Polymer design approaches that appear in the literature include functional group engineering,9,10 single-atom substitution,12 solvent engineering,4,13,14 and doping.15–17 More recently, machine learning (ML)-based approaches have accelerated the rate at which we can screen the otherwise daunting numbers of potential organic semiconductor candidates. This can be done in silico with tools like density functional theory (DFT), for example, to subsequently inform experimental design.18–22 Indeed, Gao et al. identified AI-driven approaches as a fourth research paradigm and describe a molecular fingerprint informed by topological descriptors.23 Older large-scale databases like the Harvard Clean Energy Project24 and the Cambridge Structural Database25 serve as useful archives for a portion of the infinite chemical design space spanned by conjugated organic molecules. Despite efforts to tabulate the properties of millions of materials, there are many more candidate materials that remain undiscovered.

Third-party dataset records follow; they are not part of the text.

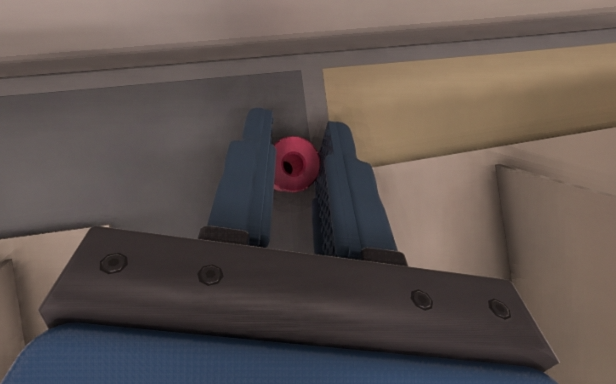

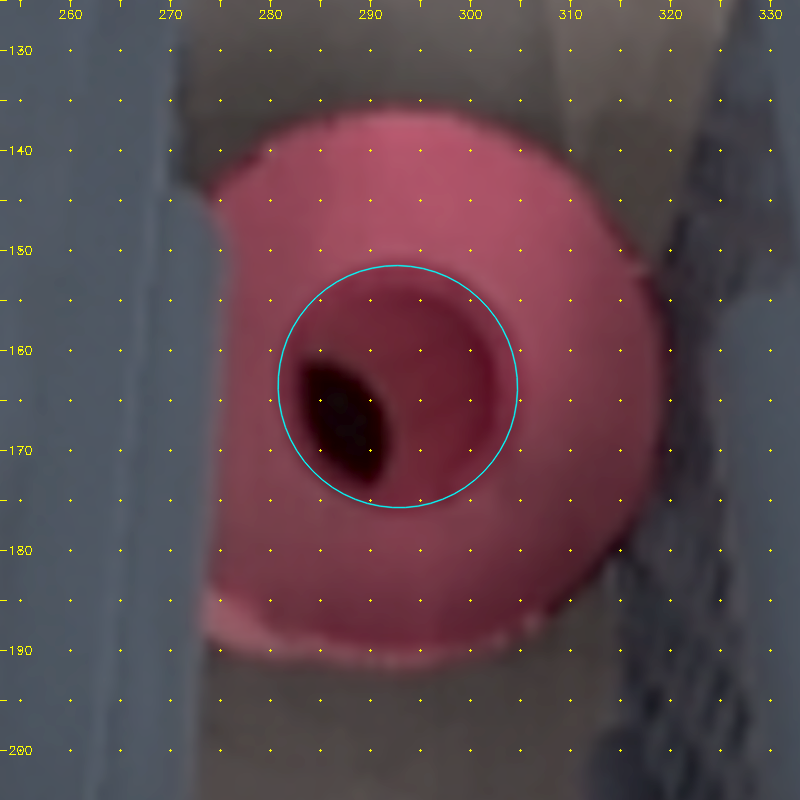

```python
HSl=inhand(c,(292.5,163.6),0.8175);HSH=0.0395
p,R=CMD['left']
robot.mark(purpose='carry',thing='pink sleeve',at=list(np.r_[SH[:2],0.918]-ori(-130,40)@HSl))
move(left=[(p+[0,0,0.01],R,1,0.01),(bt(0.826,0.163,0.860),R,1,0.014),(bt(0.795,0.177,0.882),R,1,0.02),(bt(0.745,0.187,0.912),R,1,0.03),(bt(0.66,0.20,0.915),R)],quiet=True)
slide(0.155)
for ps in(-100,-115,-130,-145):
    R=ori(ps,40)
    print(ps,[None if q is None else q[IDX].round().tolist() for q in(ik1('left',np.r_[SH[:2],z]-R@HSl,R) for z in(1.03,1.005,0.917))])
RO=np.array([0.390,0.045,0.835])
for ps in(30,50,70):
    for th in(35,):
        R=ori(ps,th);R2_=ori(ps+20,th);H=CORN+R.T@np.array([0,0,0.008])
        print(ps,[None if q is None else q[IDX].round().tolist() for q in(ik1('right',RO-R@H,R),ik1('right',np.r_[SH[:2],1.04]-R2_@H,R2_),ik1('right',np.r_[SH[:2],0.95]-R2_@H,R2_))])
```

Semiconducting polymers can be constructed from numerous building blocks (e.g., functional groups) linked together via a variety of accessible bond-forming reactions so that the building blocks become electronically conjugated, either randomly or in short, repetitive sequences. For example, a repetitive sequence can be an alternation of a donor and an acceptor building block. Yan et al. characterized the efficacy of a diketopyrrolopyrrole (DPP)-derivative building block in an n-doped organic semiconductor, employing a donor–acceptor motif.3 In a similar vein, Ren et al. characterized a DPP-based thin-film transistor (TFT), also employing a donor–acceptor motif.9 The repetitive sequence gives the resulting polymer its tailorable electronic properties: the chosen donor and acceptor units determine the polymer's highest occupied molecular orbital (HOMO) and lowest unoccupied molecular orbital (LUMO).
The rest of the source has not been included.